3. A BASE DE CÁLCULO – ASPECTO QUANTITATIVO DO FATO GERADOR DO ISSQN

3.1 O ISSQN incide sobre o preço do serviço ou pode ser calculado por valor fixo?

Não resta dúvida de que a incidência do ISSQN dar-se-á sobre o preço do serviço, ficando afastada a possibilidade de tributação por valor fixo, que não leva em consideração o valor dos serviços prestados.

Primeiro porque a tributação diferenciada pressupõe a existência de legislação autorizadora, o que não se verifica para o item 21 da Lista de Serviços. Embora os serviços notariais e de registros públicos sejam exercidos exclusivamente por bacharéis em direito, conforme prevê a Lei dos Cartórios, não se confundem com os serviços advocatícios previstos nos itens “17.14 – Advocacia”, que substitui o item “88. Advogados” da lista anterior à LC 116/2003, lembrando também que para exercer serviços de advocacia é preciso, além de ser bacharel em direito, ter registro junto à Ordem dos Advogados do Brasil, requisito este não exigido dos notários e registradores. Segundo, porque é pressuposto da aplicação do benefício do famoso art. 9º, § 1º do DL 406/68 o caráter pessoal e não empresarial do prestador. No entanto, as atividades notariais e registrais têm caráter empresarial. Os delegatários, além de poderem contratar diversos funcionários para a prestação dos serviços, exercem suas funções com intuito de lucro e este, por sua vez, não é pertinente à idéia do trabalho pessoal e autônomo, conforme demonstram as decisões das mais altas cortes deste país, inclusive do Supremo Tribunal Federal na decisão da ADI 3089, cuja ementa segue transcrita:

AÇÃO DIRETA DE INCONSTITUCIONALIDADE. CONSTITUCIONAL. TRIBUTÁRIO. ITENS 21 E 21.1. DA LISTA ANEXA À LEI COMPLEMENTAR 116/2003. INCIDÊNCIA DO IMPOSTO SOBRE SERVIÇOS DE QUALQUER NATUREZA - ISSQN SOBRE SERVIÇOS DE REGISTROS PÚBLICOS, CARTORÁRIOS E NOTARIAIS. CONSTITUCIONALIDADE.

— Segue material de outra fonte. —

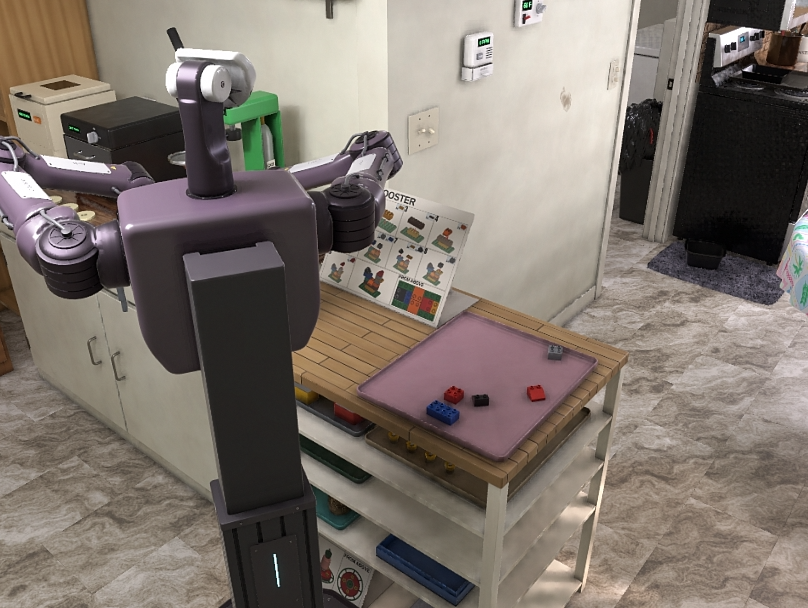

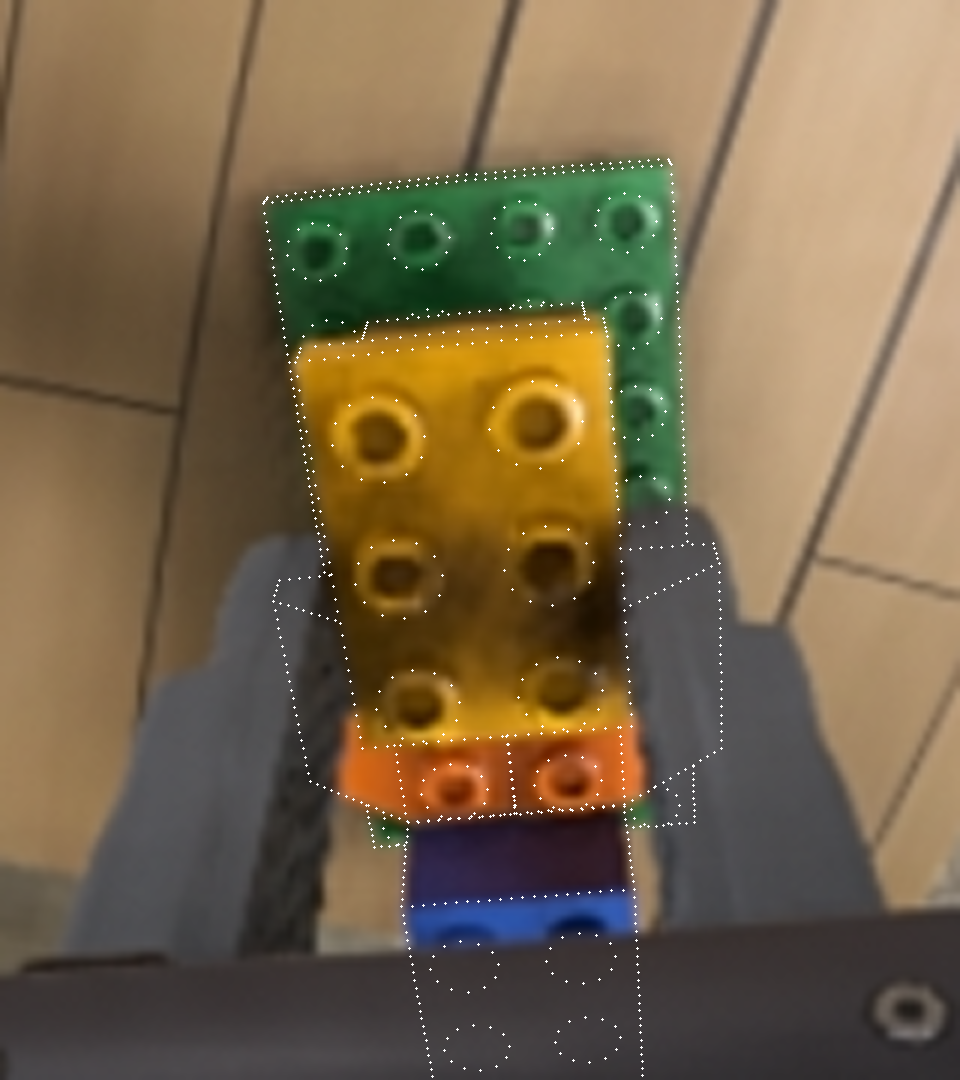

Ação Direta de Inconstitucionalidade ajuizada contra os itens 21 e 21.1 da Lista Anexa à Lei Complementar 116/2003, que permitem a tributação dos serviços de registros públicos, cartorários e notariais pelo Imposto sobre Serviços de Qualquer Natureza - ISSQN. Alegada violação dos arts. 145, II, 156, III, e 236, caput, da Constituição, porquanto a matriz constitucional do Imposto sobre Serviços de Qualquer Natureza permitiria a incidência do tributo tão-somente sobre a prestação de serviços de índole privada. Ademais, a tributação da prestação dos serviços notariais também ofenderia o art. 150, VI, a e §§ 2º e 3º da Constituição, na medida em que tais serviços públicos são imunes à tributação recíproca pelos entes federados. As pessoas que exercem atividade notarial não são imunes à tributação, porquanto a circunstância de desenvolverem os respectivos serviços com intuito lucrativo invoca a exceção prevista no art. 150, § 3º da Constituição. O recebimento de remuneração pela prestação dos serviços confirma, ainda, capacidade contributiva. A imunidade recíproca é uma garantia ou prerrogativa imediata de entidades políticas federativas, e não de particulares que executem, com inequívoco intuito lucrativo, serviços públicos mediante concessão ou delegação, devidamente remunerados. Não há diferenciação que justifique a tributação dos serviços públicos concedidos e a não-tributação das atividades delegadas. Ação Direta de Inconstitucionalidade conhecida, mas julgada improcedente.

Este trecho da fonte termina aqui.